23.08.2011 | Redakteur: Christoph Baeuchle
Die Förderung der Nachrüstung von Dieselfahrzeugen mit Rußpartikelfilter steht vor einer Neuauflage. Derzeit würden die zuständigen Ressorts der Bundesregierung entsprechende Vorschläge untereinander verhandeln, sagte ein Sprecher der Union-Bundestagsfraktion laut „Spiegel Online“. Demnach steht zur Debatte, die Filternachrüstung der Selbstzünder ab dem kommenden Jahr wieder zu fördern. Verbraucher könnten dann einmalig 330 Euro erhalten.
Durch die Subventionierung will die Bundesregierung die Luftqualität vor allem in Städten verbessern. Je nach Modell und Baujahr wird durch die Nachrüstung die ausgestoßene Partikelmasse deutlich reduziert. Auch die Anzahl der als besonders gesundheitsschädlich eingestuften Kleinstpartikel sinkt.

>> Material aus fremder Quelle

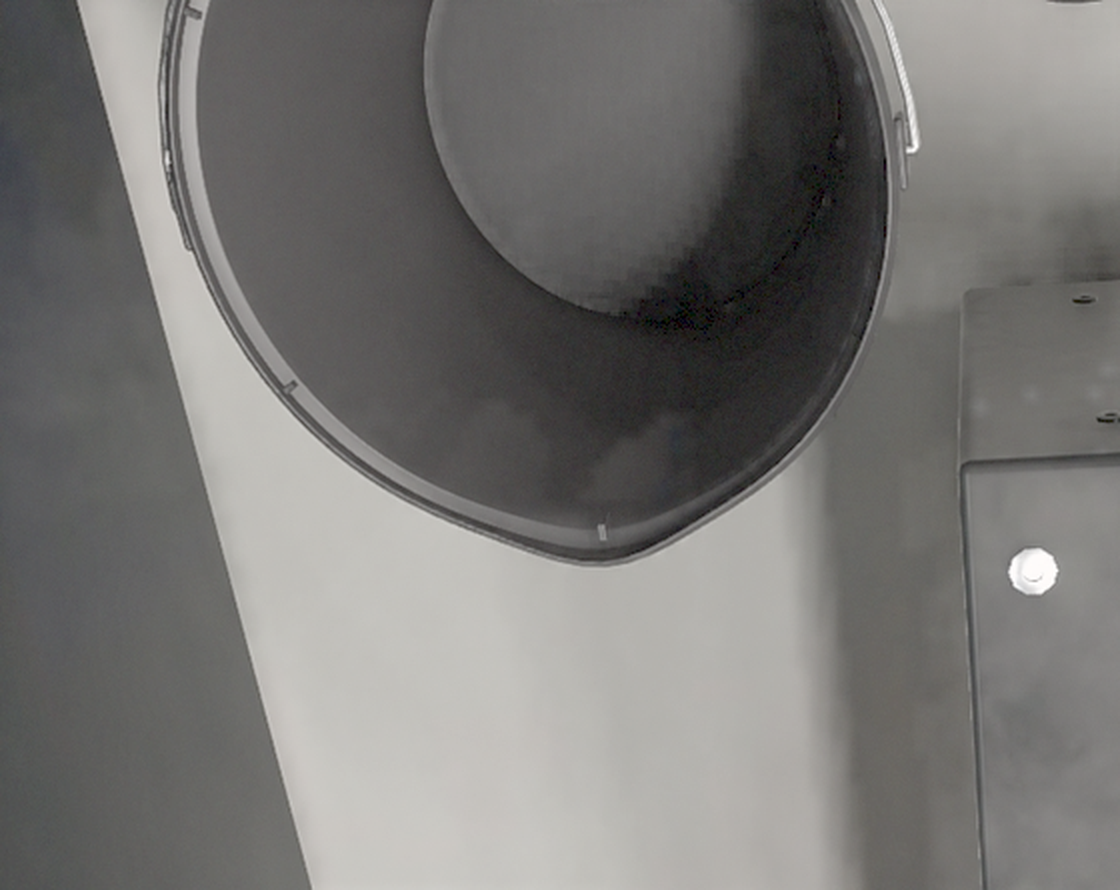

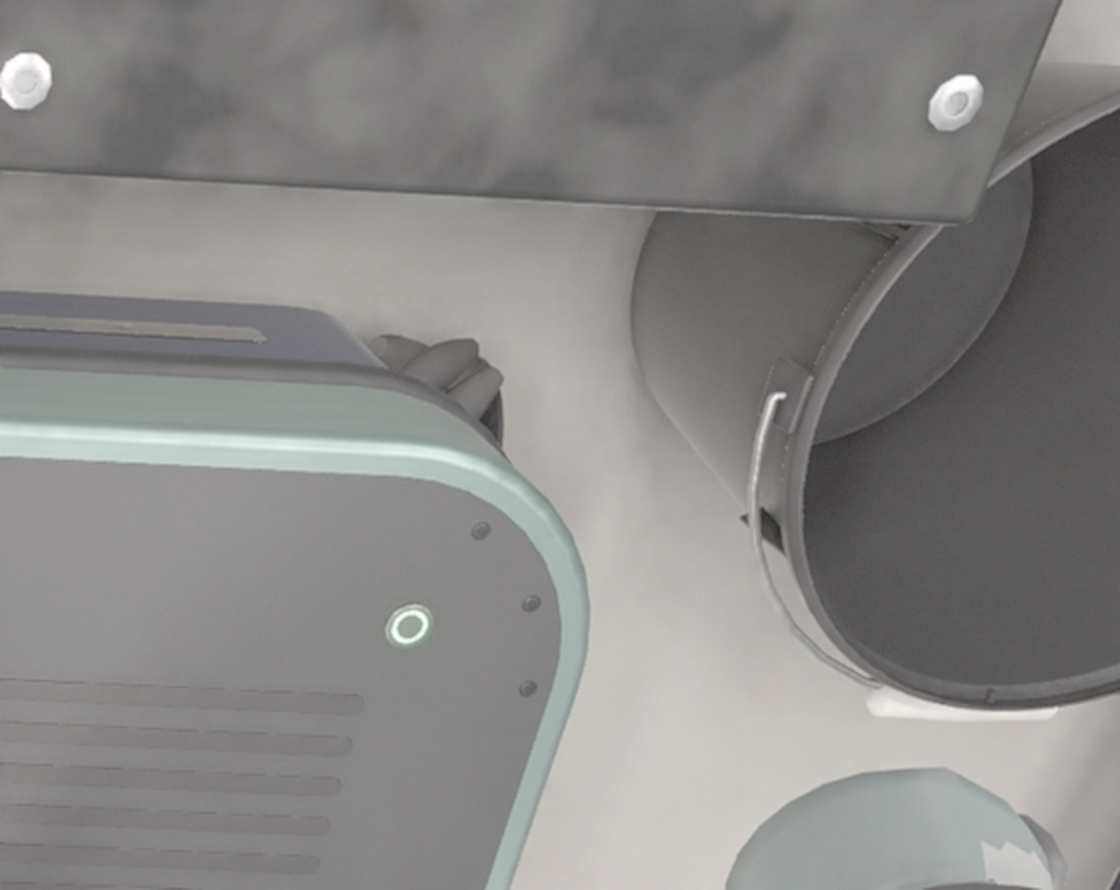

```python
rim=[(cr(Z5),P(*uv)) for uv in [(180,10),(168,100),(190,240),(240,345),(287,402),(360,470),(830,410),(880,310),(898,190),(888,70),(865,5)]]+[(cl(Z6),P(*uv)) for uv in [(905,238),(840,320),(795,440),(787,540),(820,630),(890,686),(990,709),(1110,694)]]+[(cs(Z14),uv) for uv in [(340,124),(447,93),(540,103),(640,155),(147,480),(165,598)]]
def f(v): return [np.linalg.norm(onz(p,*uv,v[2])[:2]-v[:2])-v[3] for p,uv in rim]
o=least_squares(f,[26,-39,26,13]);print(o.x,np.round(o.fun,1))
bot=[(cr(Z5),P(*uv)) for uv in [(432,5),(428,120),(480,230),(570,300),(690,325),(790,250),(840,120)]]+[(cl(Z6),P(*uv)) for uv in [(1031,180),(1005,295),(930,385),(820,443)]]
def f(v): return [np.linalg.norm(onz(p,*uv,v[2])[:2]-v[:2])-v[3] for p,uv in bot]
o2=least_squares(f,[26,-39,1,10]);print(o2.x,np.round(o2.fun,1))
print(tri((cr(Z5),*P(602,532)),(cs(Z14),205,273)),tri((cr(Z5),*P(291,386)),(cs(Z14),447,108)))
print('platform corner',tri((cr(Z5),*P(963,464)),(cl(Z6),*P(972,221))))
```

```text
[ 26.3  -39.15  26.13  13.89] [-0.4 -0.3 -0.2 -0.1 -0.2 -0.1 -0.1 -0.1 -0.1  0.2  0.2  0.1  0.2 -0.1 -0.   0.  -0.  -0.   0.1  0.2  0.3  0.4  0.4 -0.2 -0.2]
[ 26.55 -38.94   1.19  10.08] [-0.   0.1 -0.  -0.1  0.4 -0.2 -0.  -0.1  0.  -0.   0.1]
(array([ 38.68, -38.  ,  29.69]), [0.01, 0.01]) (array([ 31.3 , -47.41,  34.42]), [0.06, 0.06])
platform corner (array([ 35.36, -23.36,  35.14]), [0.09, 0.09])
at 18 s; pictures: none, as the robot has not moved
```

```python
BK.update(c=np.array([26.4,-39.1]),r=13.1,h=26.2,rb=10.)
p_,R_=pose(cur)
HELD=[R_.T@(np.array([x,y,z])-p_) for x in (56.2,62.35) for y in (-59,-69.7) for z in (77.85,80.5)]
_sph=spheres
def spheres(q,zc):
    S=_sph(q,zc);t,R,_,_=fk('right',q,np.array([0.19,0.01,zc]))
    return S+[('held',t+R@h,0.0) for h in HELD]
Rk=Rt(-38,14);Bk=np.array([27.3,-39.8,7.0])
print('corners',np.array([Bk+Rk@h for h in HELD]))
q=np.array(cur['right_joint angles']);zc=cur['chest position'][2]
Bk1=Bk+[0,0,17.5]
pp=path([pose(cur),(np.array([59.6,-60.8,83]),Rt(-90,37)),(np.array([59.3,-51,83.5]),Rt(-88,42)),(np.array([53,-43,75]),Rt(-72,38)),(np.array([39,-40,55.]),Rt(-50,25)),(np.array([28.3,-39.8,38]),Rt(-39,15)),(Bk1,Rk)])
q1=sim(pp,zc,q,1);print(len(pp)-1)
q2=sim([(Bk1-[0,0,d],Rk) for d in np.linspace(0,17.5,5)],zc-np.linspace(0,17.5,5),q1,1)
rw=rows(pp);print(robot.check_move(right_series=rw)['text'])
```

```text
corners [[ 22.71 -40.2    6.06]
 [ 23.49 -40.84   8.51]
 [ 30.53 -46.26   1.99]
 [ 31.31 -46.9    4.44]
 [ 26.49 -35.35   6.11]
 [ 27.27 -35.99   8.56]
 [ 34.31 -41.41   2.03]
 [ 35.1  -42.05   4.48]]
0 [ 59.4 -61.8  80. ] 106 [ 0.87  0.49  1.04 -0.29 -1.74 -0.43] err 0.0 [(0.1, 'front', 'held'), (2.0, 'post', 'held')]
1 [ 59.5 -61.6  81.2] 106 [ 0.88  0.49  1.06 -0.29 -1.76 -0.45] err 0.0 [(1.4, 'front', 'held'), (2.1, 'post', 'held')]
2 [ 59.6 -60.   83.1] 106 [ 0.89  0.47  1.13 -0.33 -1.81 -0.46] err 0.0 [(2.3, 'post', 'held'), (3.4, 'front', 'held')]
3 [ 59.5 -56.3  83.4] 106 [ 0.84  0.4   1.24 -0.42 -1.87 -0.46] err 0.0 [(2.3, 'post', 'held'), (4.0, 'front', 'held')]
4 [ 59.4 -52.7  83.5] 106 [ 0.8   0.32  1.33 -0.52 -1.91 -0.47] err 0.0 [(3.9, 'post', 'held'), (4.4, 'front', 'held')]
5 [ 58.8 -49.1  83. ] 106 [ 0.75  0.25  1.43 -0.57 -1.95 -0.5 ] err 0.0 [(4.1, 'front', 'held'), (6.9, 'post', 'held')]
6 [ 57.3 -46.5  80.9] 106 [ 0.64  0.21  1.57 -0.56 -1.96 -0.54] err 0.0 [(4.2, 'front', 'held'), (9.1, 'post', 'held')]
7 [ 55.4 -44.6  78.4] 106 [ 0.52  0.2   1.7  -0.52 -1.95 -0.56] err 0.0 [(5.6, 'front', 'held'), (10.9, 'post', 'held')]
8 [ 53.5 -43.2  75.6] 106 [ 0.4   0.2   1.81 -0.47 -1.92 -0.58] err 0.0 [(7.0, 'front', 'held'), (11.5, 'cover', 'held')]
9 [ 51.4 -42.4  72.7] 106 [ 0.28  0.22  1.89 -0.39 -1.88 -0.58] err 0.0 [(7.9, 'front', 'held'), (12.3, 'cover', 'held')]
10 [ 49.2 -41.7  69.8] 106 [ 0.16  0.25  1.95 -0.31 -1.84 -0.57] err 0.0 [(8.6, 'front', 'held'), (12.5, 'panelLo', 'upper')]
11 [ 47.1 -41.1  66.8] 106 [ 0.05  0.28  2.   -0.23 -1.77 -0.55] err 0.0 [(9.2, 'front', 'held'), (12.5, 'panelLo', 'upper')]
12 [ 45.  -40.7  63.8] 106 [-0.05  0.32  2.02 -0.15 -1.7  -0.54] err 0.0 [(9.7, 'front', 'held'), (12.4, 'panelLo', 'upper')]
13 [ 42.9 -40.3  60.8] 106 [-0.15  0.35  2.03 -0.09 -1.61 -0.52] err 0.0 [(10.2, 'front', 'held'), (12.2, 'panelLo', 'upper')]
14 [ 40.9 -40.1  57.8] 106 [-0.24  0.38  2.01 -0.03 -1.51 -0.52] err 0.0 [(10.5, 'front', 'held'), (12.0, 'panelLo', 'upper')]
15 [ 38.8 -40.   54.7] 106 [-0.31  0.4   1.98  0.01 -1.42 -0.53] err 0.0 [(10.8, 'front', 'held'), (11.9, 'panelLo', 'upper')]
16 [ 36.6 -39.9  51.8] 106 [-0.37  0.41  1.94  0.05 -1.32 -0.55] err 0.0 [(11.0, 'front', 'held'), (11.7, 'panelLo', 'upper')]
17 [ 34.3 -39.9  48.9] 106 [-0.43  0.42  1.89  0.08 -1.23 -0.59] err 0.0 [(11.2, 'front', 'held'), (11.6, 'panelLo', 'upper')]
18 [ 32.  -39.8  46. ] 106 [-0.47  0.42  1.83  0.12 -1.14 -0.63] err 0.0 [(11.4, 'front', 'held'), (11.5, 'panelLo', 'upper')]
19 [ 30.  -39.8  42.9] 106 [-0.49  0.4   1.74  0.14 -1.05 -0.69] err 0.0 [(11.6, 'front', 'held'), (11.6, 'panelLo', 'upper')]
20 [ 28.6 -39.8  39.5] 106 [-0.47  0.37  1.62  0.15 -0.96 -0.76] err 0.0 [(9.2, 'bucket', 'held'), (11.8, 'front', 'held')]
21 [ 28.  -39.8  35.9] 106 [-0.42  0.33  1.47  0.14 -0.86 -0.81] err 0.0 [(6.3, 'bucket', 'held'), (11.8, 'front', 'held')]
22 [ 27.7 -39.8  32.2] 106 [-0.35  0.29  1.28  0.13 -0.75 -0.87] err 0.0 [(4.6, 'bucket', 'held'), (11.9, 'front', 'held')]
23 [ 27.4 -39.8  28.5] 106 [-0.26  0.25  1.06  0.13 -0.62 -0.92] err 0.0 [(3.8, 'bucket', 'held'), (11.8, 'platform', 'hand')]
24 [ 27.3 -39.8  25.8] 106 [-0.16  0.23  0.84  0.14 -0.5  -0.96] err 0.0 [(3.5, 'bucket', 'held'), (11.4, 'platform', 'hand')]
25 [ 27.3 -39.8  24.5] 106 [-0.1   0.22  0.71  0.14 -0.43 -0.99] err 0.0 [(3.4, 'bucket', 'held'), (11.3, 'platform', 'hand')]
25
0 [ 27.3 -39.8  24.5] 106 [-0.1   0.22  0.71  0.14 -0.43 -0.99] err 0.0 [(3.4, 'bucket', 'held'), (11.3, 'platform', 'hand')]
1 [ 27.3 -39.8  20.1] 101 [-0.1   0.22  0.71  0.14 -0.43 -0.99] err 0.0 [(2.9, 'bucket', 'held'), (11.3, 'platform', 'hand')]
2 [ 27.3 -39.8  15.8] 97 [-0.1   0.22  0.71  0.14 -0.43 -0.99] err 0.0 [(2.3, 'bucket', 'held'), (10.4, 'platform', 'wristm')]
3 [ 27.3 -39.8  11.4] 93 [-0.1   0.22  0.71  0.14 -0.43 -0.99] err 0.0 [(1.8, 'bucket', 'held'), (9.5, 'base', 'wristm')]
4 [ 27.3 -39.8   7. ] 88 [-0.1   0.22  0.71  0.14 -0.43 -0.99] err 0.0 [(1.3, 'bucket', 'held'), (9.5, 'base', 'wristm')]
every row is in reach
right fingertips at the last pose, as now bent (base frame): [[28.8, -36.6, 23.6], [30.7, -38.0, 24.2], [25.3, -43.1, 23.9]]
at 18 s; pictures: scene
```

Nachgerüstete Diesel-Fahrzeuge erhalten in der Regel eine Umweltplakette und können, je nach Ausgestaltung der Umweltzone, auch weiterhin in die bereits in vielen Städten eingerichteten Umweltzonen einfahren. Damit bleibt ihre Mobilität auch in Umweltzonen erhalten.
Im vergangenen Jahr hat der Staat den Einbau von knapp 125.000 Filtern finanziell unterstützt und dafür rund 41 Millionen Euro aufgewendet. Ursprünglich hatte Berlin Umrüsthilfen in Höhe von 60 Millionen Euro für rund 200.000 Nachrüstungen bewilligt.